Faits à l'origine du litige

13.
    Le requérant est producteur de lait en Allemagne. Ayant souscrit, dans le cadre du règlement n° 1078/77, à un engagement qui a pris fin le 12 octobre 1983, il n'a pas produit de lait pendant l'année de référence retenue en application du règlement n° 857/84. En conséquence, il n'a pu se voir attribuer une quantité de référence ni, donc, commercialiser aucune quantité de lait exempte du prélèvement supplémentaire après l'entrée en vigueur du règlement n° 857/84.

14.
    Le requérant a reçu une quantité de référence après l'adoption du règlement n° 1639/91. Il a ainsi pu reprendre la production laitière à partir du 15 juin 1991.

15.
    Par lettre du 14 janvier 1993, il a demandé à la Commission un dédommagement des préjudices subis. Dans sa réponse du 10 février 1993, la Commission a suggéré au requérant d'attendre le règlement prévoyant l'indemnisation, qui avait été annoncé par la communication du 5 août 1992. Elle a rappelé que les institutions s'étaient engagées à renoncer à l'invocation de la prescription jusqu'à l'expiration du délai qui serait fixé par ce règlement.

16.
    Par lettre du 30 septembre 1993, le requérant a demandé aux autorités nationales compétentes de lui adresser une offre d'indemnisation, en application du règlement n° 2187/93. Par lettre des autorités nationales compétentes du 25 janvier 1994, il

a reçu une telle offre, faite au nom et pour le compte du Conseil et de la Commission, d'un montant de 10 061,54 DM. Il ne l'a pas acceptée dans le délai de deux mois prévu par l'article 14, troisième alinéa, du règlement n° 2187/93.

17.
    Par lettre reçue le 7 juin 1994, le requérant a fait savoir à la Commission que, n'étant pas d'accord avec le calcul de l'indemnisation proposée, il ne pouvait pas accepter l'offre.
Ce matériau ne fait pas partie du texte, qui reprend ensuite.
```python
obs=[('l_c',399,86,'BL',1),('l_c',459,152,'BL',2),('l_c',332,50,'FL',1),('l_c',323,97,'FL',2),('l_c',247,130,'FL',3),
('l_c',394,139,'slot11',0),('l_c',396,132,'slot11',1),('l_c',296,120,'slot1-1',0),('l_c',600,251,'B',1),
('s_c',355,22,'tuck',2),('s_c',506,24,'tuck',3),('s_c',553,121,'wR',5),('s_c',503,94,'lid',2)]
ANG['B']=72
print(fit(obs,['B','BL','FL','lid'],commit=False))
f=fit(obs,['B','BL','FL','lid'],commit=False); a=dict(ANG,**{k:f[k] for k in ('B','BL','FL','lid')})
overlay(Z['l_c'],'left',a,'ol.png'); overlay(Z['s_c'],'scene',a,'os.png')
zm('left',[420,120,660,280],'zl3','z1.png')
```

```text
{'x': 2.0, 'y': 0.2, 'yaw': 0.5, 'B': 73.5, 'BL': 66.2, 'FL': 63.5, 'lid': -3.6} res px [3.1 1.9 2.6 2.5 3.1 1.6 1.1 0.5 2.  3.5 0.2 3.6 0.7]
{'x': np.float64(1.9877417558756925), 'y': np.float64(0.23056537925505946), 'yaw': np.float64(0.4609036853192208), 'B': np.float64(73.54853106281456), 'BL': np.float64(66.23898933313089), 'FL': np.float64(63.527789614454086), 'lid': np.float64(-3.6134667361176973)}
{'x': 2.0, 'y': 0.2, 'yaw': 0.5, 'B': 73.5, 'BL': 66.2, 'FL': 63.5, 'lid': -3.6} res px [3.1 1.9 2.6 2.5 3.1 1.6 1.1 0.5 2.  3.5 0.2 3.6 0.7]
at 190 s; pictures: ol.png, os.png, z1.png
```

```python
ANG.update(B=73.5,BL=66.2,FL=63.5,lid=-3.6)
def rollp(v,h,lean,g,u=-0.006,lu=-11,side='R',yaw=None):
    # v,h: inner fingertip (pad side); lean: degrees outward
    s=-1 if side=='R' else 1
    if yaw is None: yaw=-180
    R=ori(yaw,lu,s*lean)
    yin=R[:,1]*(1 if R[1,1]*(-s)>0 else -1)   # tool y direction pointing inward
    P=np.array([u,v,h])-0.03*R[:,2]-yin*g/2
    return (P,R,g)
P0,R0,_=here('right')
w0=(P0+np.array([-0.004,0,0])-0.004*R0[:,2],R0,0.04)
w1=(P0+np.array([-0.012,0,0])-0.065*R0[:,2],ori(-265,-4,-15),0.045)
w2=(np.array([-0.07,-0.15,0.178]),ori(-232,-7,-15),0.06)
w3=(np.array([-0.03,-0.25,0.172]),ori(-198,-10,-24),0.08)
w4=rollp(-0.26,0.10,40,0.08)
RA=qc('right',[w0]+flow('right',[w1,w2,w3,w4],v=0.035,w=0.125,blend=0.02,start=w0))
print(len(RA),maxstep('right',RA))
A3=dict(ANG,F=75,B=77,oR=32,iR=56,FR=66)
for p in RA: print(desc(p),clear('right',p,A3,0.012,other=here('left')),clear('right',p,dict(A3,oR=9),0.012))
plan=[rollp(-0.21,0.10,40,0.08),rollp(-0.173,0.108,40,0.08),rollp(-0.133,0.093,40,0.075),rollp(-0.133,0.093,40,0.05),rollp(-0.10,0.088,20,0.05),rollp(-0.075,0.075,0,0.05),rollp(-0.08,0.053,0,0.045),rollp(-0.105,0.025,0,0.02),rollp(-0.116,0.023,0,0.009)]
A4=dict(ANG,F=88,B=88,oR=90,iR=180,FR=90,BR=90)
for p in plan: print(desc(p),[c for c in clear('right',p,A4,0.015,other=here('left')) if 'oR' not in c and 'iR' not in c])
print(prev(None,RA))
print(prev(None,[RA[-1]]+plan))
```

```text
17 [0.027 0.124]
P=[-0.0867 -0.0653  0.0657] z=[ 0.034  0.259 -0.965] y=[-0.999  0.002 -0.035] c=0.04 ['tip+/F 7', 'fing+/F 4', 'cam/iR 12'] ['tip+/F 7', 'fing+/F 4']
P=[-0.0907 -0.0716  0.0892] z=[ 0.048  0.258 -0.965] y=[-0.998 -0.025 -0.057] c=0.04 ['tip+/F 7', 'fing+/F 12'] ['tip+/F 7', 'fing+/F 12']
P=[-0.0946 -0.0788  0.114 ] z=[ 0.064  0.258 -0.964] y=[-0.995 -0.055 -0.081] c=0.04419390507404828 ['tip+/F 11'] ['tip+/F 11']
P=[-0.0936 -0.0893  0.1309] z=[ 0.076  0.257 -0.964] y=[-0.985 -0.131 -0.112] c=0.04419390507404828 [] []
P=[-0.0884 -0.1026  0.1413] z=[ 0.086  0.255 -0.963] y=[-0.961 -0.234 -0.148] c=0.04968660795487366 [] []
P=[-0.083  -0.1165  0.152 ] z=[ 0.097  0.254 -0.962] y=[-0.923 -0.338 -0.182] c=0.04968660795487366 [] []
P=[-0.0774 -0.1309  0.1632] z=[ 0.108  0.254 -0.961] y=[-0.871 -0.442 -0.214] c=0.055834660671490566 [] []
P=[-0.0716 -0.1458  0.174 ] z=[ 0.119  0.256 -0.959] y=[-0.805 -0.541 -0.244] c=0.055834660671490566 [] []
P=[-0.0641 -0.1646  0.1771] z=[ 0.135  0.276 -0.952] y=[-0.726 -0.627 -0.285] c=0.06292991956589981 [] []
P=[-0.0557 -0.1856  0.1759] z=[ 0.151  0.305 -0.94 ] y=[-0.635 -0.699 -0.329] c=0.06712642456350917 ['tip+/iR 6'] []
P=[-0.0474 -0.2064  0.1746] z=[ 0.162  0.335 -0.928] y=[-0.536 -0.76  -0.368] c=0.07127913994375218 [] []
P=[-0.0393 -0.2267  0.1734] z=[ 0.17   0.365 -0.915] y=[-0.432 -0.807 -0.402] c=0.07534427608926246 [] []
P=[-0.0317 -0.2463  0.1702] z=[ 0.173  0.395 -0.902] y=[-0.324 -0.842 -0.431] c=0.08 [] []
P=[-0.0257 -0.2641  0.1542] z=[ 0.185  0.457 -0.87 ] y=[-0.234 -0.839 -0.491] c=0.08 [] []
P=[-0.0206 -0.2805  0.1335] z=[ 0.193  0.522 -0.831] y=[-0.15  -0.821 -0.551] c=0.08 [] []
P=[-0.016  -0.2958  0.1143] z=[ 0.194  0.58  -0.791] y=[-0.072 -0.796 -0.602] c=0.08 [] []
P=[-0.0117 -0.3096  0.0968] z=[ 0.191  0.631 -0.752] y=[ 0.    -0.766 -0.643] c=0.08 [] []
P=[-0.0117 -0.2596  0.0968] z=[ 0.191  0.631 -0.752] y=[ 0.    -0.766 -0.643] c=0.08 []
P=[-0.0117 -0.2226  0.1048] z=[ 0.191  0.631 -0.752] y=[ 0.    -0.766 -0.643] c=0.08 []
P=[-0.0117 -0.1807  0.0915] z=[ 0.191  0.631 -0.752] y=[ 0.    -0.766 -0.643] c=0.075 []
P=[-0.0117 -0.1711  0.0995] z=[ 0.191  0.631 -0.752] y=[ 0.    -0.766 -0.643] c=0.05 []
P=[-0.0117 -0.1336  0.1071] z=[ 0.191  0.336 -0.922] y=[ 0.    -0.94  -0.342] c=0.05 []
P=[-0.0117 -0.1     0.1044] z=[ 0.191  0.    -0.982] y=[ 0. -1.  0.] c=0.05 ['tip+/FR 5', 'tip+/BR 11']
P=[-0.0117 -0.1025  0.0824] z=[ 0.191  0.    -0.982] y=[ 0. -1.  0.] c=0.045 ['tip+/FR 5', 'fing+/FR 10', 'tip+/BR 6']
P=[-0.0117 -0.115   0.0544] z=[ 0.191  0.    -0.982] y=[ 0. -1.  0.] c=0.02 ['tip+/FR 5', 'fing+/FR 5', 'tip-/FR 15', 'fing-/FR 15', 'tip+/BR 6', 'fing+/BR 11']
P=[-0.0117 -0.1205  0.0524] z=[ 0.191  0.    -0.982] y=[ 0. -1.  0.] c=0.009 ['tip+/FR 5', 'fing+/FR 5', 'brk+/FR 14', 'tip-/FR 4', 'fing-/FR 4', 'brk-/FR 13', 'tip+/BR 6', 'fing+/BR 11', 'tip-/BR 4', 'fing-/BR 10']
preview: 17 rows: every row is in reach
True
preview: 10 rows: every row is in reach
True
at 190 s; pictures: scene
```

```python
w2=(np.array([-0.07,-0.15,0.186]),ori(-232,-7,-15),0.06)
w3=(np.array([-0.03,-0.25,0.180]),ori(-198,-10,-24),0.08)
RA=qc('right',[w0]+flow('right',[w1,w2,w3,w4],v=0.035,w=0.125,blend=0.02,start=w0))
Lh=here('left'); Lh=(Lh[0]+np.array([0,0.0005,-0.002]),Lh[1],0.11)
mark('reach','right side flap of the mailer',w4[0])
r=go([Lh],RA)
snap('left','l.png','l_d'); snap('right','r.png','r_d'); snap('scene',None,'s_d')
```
Dans sa réponse du 5 août 1994, la Commission, rappelant que l'acceptation de l'offre ne pouvait qu'être inconditionnelle et que, en cas de refus, la voie d'un recours devant le Tribunal restait ouverte, a accordé un délai supplémentaire de dix jours pour une éventuelle acceptation. Le requérant n'a pas répondu à cette lettre.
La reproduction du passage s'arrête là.